I woke up thinking about GARISH this word, GARISH
I was writing poetry in my dreams and I had flown to New York, by mistake
I forgot I wasn't quite finished with the bar.
There was a man on the plane who had fallen slightly in love with me. He'd sneaked a look at my passport as we went through the metal gates and had written, on the patch on his arm, Contact In Case of Emergency – Miss Jane C Flett. I liked the touch with the initial.
Once I got there and walking around I was giddy. They were laying new foundations for the start of another world of skyscrapers. I could see long gashes riddled deep into the earth.
They followed the North-South avenues. The city was cleaved apart and expanding quietly.
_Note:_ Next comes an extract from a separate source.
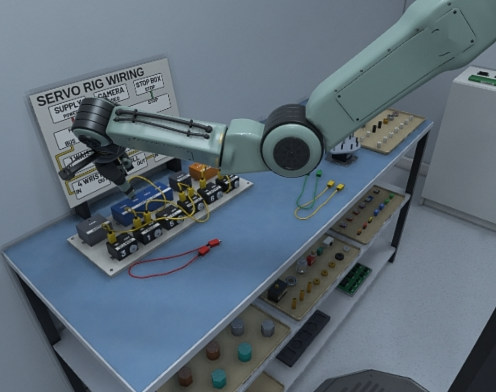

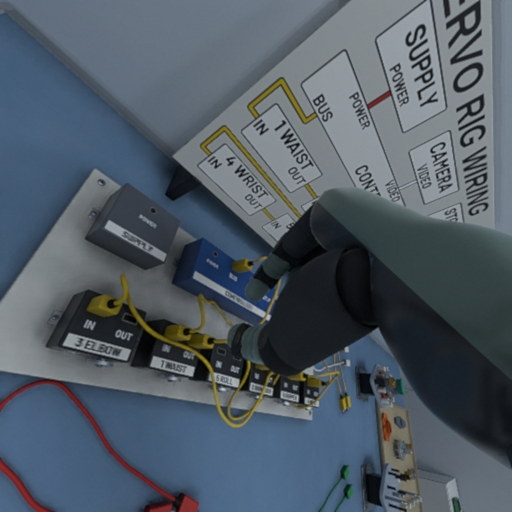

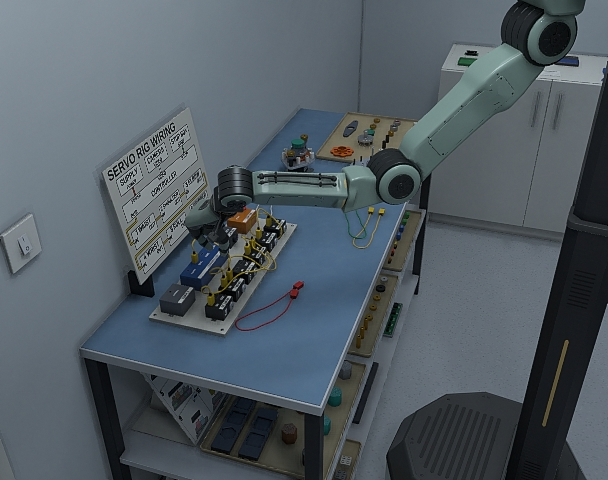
I watched it as if from a helicopter, the angles tilting.
I had forgotten how nice the names of streets were. “Saint Michael of Love Corner”. “The Abacus”. All I could think about was how I would write a poem around the word
The billboards were so bright. I couldn't get enough of all that text. They were screaming and imploring from either side of the road. I was looking for a toilet I knew I could find in a basement. I was going to take my mother to the Chelsea Hotel. We would drink Manhattans (I could already taste them in my mouth). Probably she would meet me there.
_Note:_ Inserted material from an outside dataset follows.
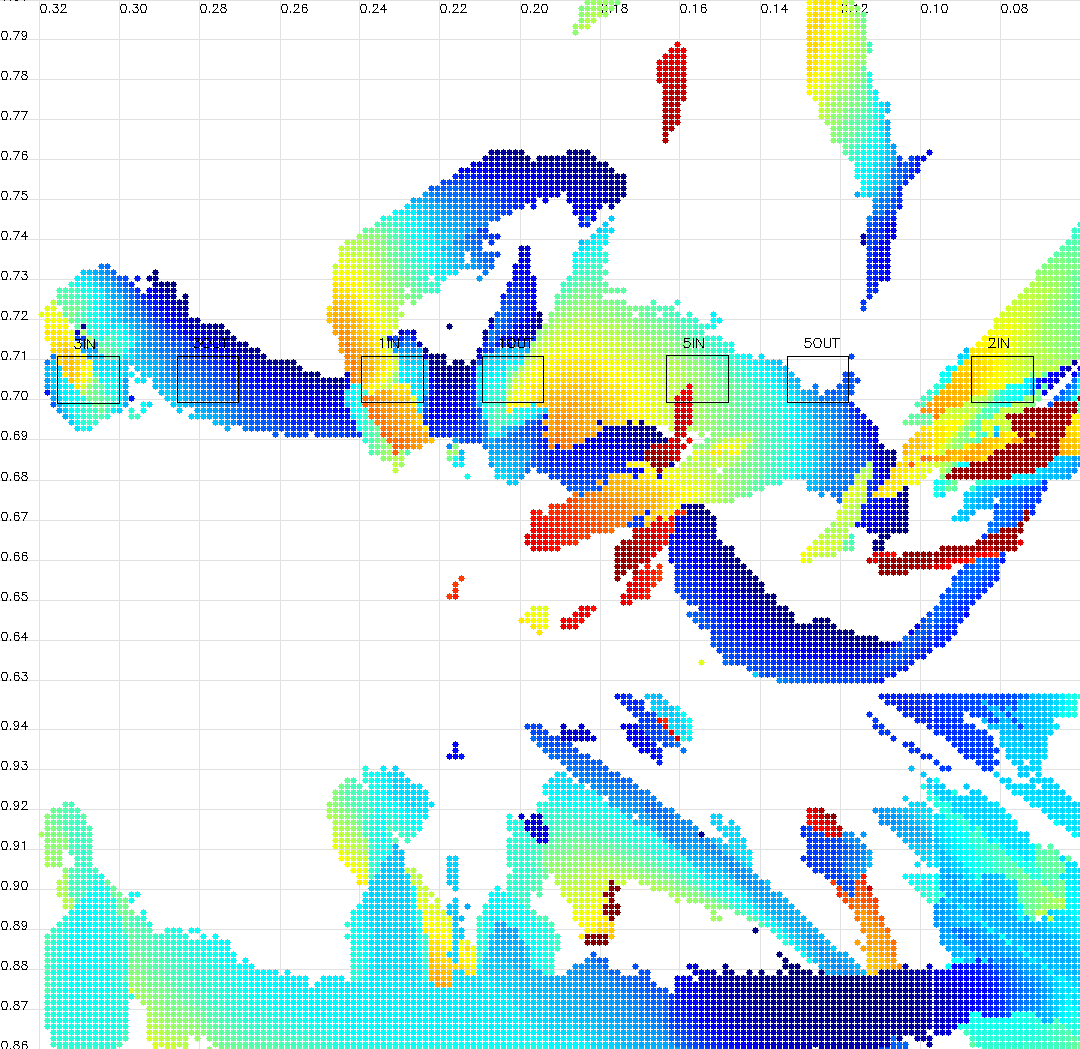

I realised I was supposed to be at work on Thursday. I could fly back, or I could just run away from all my responsibility. It came to me, in a dream, that I didn't need to be in Edinburgh after all. It was cheating, in some way, to not have told anyone my plans, but I hadn't known them until I arrived.
I was very happy to be free of responsibility. In the third page of my moleskin notebook I wrote
and I waited for the rest of the words to come.